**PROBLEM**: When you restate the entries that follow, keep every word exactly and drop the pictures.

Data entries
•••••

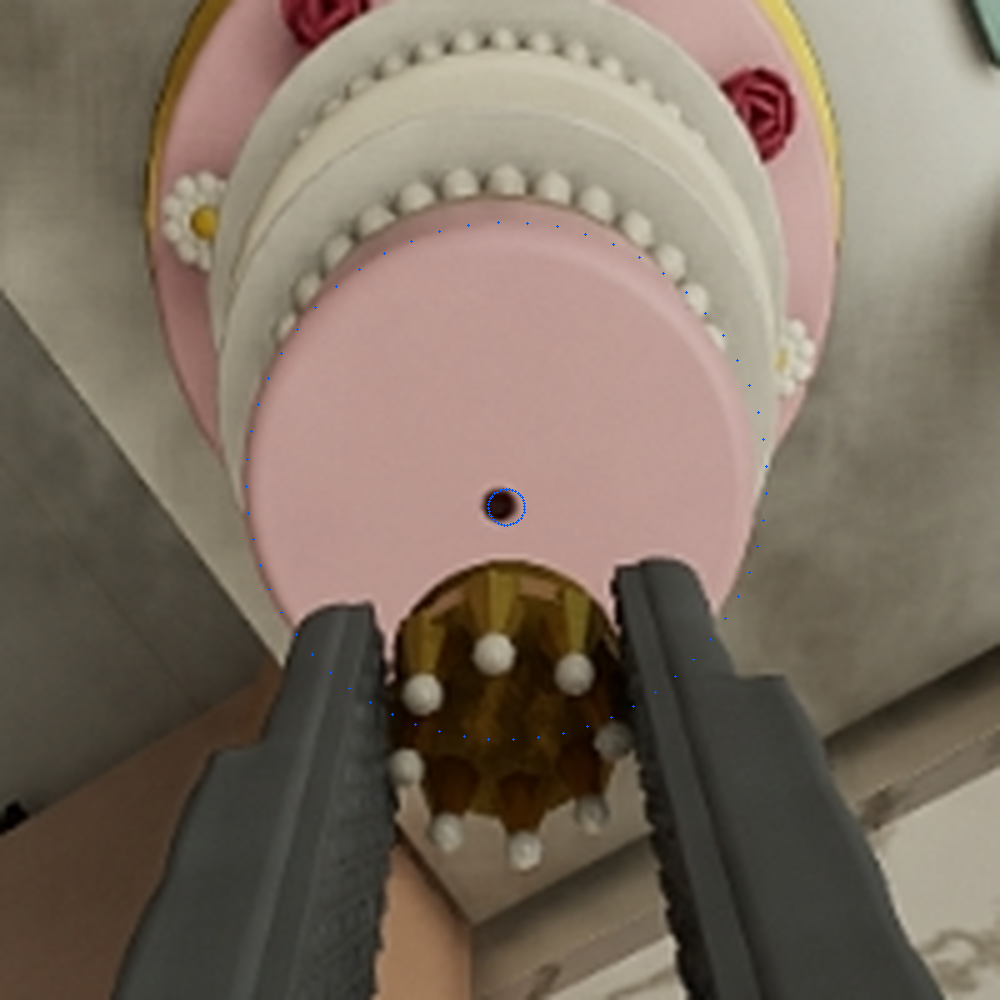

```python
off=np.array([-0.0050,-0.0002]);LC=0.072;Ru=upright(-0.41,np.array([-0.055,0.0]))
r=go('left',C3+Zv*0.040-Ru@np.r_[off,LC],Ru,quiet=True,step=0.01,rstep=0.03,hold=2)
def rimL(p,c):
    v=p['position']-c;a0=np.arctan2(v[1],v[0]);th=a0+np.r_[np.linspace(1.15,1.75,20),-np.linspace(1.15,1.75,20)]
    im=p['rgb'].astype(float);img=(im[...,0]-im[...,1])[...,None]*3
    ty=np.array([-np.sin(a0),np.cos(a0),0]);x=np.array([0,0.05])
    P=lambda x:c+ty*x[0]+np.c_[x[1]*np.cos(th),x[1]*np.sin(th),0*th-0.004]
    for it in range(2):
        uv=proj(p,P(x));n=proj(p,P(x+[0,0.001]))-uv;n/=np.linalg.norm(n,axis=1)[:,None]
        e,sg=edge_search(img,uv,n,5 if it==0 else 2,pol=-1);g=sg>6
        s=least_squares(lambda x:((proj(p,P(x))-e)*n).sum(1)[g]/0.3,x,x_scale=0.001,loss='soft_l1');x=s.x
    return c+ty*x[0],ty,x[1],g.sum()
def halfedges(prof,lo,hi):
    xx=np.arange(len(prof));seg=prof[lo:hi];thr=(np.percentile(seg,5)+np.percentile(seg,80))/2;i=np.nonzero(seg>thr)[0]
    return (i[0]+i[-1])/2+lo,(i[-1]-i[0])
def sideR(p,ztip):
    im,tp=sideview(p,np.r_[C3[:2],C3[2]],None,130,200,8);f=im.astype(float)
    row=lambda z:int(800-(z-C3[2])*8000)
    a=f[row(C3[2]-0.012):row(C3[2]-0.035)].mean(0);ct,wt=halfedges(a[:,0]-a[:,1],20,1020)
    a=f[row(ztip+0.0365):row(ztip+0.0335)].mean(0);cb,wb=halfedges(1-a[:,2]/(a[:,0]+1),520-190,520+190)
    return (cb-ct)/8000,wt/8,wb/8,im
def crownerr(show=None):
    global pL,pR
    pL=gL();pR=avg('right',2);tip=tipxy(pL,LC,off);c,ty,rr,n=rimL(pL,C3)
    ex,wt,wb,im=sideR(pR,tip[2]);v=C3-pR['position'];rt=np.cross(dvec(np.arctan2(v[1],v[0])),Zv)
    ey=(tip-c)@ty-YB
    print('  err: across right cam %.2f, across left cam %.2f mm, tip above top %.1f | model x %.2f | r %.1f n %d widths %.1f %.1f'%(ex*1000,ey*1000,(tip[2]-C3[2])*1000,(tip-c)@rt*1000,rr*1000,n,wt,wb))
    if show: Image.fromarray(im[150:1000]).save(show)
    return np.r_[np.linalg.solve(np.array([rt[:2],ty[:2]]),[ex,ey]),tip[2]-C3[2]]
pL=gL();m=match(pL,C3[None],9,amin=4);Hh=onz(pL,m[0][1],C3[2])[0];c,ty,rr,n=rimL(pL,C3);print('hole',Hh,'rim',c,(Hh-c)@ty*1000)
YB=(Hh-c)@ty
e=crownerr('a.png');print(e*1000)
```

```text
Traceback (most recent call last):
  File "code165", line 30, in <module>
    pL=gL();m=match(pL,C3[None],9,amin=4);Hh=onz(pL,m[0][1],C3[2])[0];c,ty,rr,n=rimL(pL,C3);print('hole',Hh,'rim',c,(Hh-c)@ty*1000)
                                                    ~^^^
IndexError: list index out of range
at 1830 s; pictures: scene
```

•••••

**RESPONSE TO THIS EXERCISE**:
```python
off=np.array([-0.0050,-0.0002]);LC=0.072;Ru=upright(-0.41,np.array([-0.055,0.0]))
r=go('left',C3+Zv*0.040-Ru@np.r_[off,LC],Ru,quiet=True,step=0.01,rstep=0.03,hold=2)
def rimL(p,c):
    v=p['position']-c;a0=np.arctan2(v[1],v[0]);th=a0+np.r_[np.linspace(1.15,1.75,20),-np.linspace(1.15,1.75,20)]
    im=p['rgb'].astype(float);img=(im[...,0]-im[...,1])[...,None]*3
    ty=np.array([-np.sin(a0),np.cos(a0),0]);x=np.array([0,0.05])
    P=lambda x:c+ty*x[0]+np.c_[x[1]*np.cos(th),x[1]*np.sin(th),0*th-0.004]
    for it in range(2):
        uv=proj(p,P(x));n=proj(p,P(x+[0,0.001]))-uv;n/=np.linalg.norm(n,axis=1)[:,None]
        e,sg=edge_search(img,uv,n,5 if it==0 else 2,pol=-1);g=sg>6
        s=least_squares(lambda x:((proj(p,P(x))-e)*n).sum(1)[g]/0.3,x,x_scale=0.001,loss='soft_l1');x=s.x
    return c+ty*x[0],ty,x[1],g.sum()
def halfedges(prof,lo,hi):
    xx=np.arange(len(prof));seg=prof[lo:hi];thr=(np.percentile(seg,5)+np.percentile(seg,80))/2;i=np.nonzero(seg>thr)[0]
    return (i[0]+i[-1])/2+lo,(i[-1]-i[0])
def sideR(p,ztip):
    im,tp=sideview(p,np.r_[C3[:2],C3[2]],None,130,200,8);f=im.astype(float)
    row=lambda z:int(800-(z-C3[2])*8000)
    a=f[row(C3[2]-0.012):row(C3[2]-0.035)].mean(0);ct,wt=halfedges(a[:,0]-a[:,1],20,1020)
    a=f[row(ztip+0.0365):row(ztip+0.0335)].mean(0);cb,wb=halfedges(1-a[:,2]/(a[:,0]+1),520-190,520+190)
    return (cb-ct)/8000,wt/8,wb/8,im
def crownerr(show=None):
    global pL,pR
    pL=gL();pR=avg('right',2);tip=tipxy(pL,LC,off);c,ty,rr,n=rimL(pL,C3)
    ex,wt,wb,im=sideR(pR,tip[2]);v=C3-pR['position'];rt=np.cross(dvec(np.arctan2(v[1],v[0])),Zv)
    ey=(tip-c)@ty-YB
    print('  err: across right cam %.2f, across left cam %.2f mm, tip above top %.1f | model x %.2f | r %.1f n %d widths %.1f %.1f'%(ex*1000,ey*1000,(tip[2]-C3[2])*1000,(tip-c)@rt*1000,rr*1000,n,wt,wb))
    if show: Image.fromarray(im[150:1000]).save(show)
    return np.r_[np.linalg.solve(np.array([rt[:2],ty[:2]]),[ex,ey]),tip[2]-C3[2]]
pL=gL();m=match(pL,C3[None],9,amin=4);Hh=onz(pL,m[0][1],C3[2])[0];c,ty,rr,n=rimL(pL,C3);print('hole',Hh,'rim',c,(Hh-c)@ty*1000)
YB=(Hh-c)@ty
e=crownerr('a.png');print(e*1000)
```

```text
Traceback (most recent call last):
  File "code165", line 30, in <module>
    pL=gL();m=match(pL,C3[None],9,amin=4);Hh=onz(pL,m[0][1],C3[2])[0];c,ty,rr,n=rimL(pL,C3);print('hole',Hh,'rim',c,(Hh-c)@ty*1000)
                                                    ~^^^
IndexError: list index out of range
at 1830 s; pictures: scene
```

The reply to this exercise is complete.